The need for better accuracy, precision, and stability in spectroscopical observations is part of a quest for what can be called ?spectral fidelity?, i.e. the reliable reconstruction of the original spectral information (flux as a function of wavelength). Spectral fidelity can be achieved only when all steps of the data flow chain are covered by adequate instruments, adequate calibration schemes, and adequate tools for data reduction and analysis. Both instrumentation and calibration have undergone a major overhaul in the last 20 years, with the adoption of fibre injection optimised for scrambling capabilities, simultaneous wavelength calibration with Laser Frequency Combs (LFCs), and temperature- and pressure-stabilised vacuum vessels. The last generation of optical echelle fiber-fed spectrographs, like HARPS and ESPRESSO, brought the wavelength accuracy and precision down to the tens of cm/s, and are acting as proper pathfinders for the ELT-era instruments, which will require a tenfold improvement on this figure to achieve the scientific goals of current-age cosmology and astrophysics, e.g.:
(a) The measurement of fundamental constant variability from the relative wavelength shift of absorption lines observed towards distant quasars;
(b) The direct measurement of the expansion of the universe from a redshift drift of the spectral features of distant sources;
(c) The assessment of primordial nucleosynthesis from an accurate abundance measurement of Deuterium in low-metallicity systems;
(d) The measurement of the gravitational redshift on the Sun and other stars, and the determination of the nature of gravity in weak field regime.
Data treatment, unfortunately, is lagging behind. The main limitation is that the typical approach to spectral reduction is still based on reverse modelling: given the detector output, the input spectrum is recovered by tracing the signal along the echelle orders and integrating it along the transverse direction with an appropriate weighting (?optimal extraction?). While fast and robust, this method is generally wrong, as it assumes that the instrument point-spread function (PSF) is separable along the CCD axes (which is never the case for curved echelle orders). The correct approach (?spectro-perfectionism? or SP; Bolton and Schlegel (2010), PASP 122, 248) is based on forward modelling, similar to what is commonly applied e.g. to data in the X band: given the instrument characteristics, the detector output is interpreted as the result of a linear transformation of the input spectrum, which can be recovered by inverting the transformation itself. The advantage of SP is indisputable, as it allows a simultaneous modelling of the target signal (including its contaminants, e.g. the sky background) and of the instrumental signature (including R). Analysis of simulated data by shows that the approach is more than 10 times better than optimal extraction, according to different figures of merit. The cost is an increased technical and computational difficulty in evaluating and inverting the large matrices that characterise the instrumental.
The aim of this project is to implement the first full SP approach for super-stable spectrographs, namely HARPS, and to validate it on archival HARPS data. The time is ripe to bring SP to the high-precision cosmology arena it was originally meant for. In the case of HARPS, the sizes of the matrix to be inverted is of the order of 10^7, a figure that is now manageable in light of the following technical improvements:
(a) Computing capabilities have increased significantly (for CPUs: roughly 1.5x in clock speed and 3x in number of cores; for GPUS: roughly 3x in clock speed, 15x in VRAM size, and 30x in number of CUDA cores);
(b) The problem can be downscaled by splitting the spectra into chunks to reduce the matrix size.
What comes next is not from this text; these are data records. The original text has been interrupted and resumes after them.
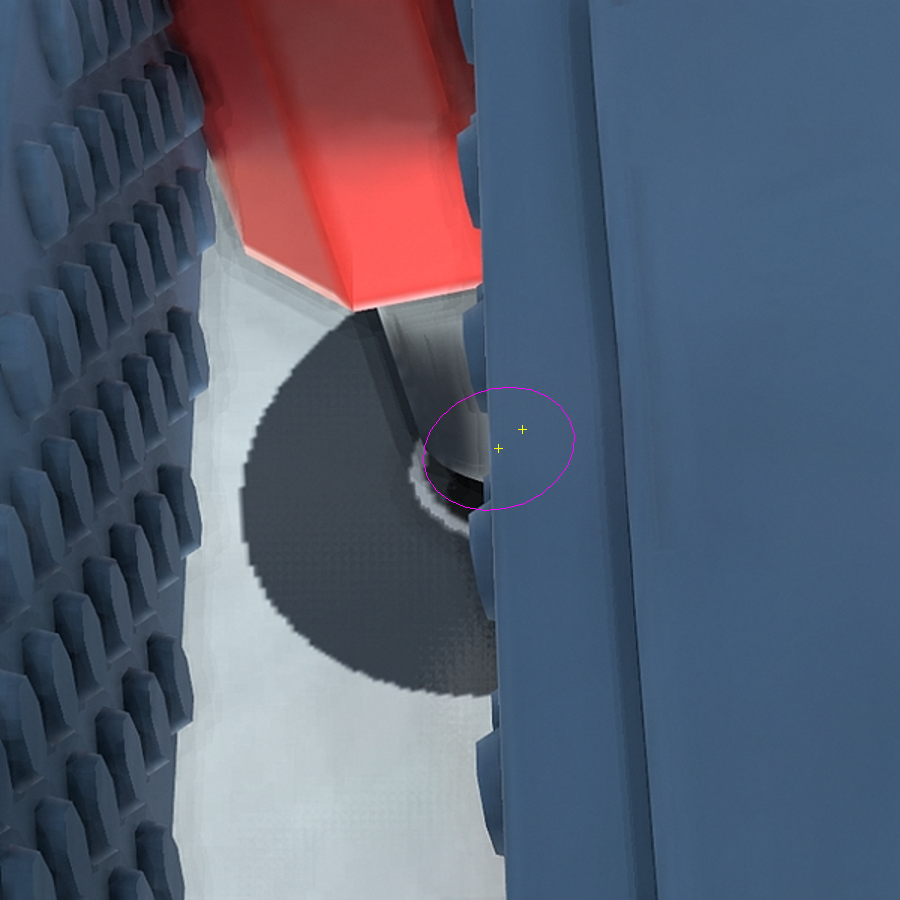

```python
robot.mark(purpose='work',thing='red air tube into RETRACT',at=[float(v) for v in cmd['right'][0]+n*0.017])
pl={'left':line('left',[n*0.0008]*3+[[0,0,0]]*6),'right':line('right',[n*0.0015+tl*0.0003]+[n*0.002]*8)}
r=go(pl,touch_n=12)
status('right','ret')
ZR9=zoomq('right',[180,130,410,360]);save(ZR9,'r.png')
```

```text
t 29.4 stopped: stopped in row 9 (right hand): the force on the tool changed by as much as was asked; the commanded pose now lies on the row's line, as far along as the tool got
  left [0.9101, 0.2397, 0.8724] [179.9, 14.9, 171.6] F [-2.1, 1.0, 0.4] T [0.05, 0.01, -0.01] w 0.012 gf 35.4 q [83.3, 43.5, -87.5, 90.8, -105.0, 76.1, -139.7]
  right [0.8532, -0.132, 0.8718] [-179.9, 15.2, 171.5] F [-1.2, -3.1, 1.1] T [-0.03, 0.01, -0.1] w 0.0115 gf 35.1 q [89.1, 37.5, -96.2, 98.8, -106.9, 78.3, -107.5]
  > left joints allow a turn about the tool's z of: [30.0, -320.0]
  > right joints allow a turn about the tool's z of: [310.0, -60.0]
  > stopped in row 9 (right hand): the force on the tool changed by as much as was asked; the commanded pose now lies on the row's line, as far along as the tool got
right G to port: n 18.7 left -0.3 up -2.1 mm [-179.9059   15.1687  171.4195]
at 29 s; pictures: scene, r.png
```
The software will be written mostly in Python using common libraries (e.g. NumPy, Scipy, Astropy, XLA) and released as a self-standing module through standard channels (eg. INAF GitLab, pip, Anaconda). We will interface it with the official ESO HARPS reduction pipeline and with the Astrocook data analysis package (Cupani et al. 2020) to the benefit of the end users. We will also develop a pluggable SP-module to be adapted to other instruments, specifically HARPS-N and ESPRESSO. We will finally study the possibility to extend the SP approach to the next-generation spectrographs, like ELT ANDES, using state-of-the-art simulated data to investigate possible critical points.
The development of a full-SP data reduction tool for HARPS is impactful at two levels:
(a) It will boost the instrument?s performance, exploiting its large amount of archival data (including double LFC references). HARPS?s smaller detector size make the problem of evaluating and inverting A more tractable compared to ESPRESSO; in fact, a detailed assessment of the HARPS PSF from LFC frames is already in progress.
(b) On a wider perspective, it will foster the extension of the approach to different contexts. The HARPS test-case will help exploring, e.g., the degree to which the definition of A can be approximated without undermining the quality of the reduction, or the possibility of adapting SP to long-slit spectrographs, like the future VLT CUBES.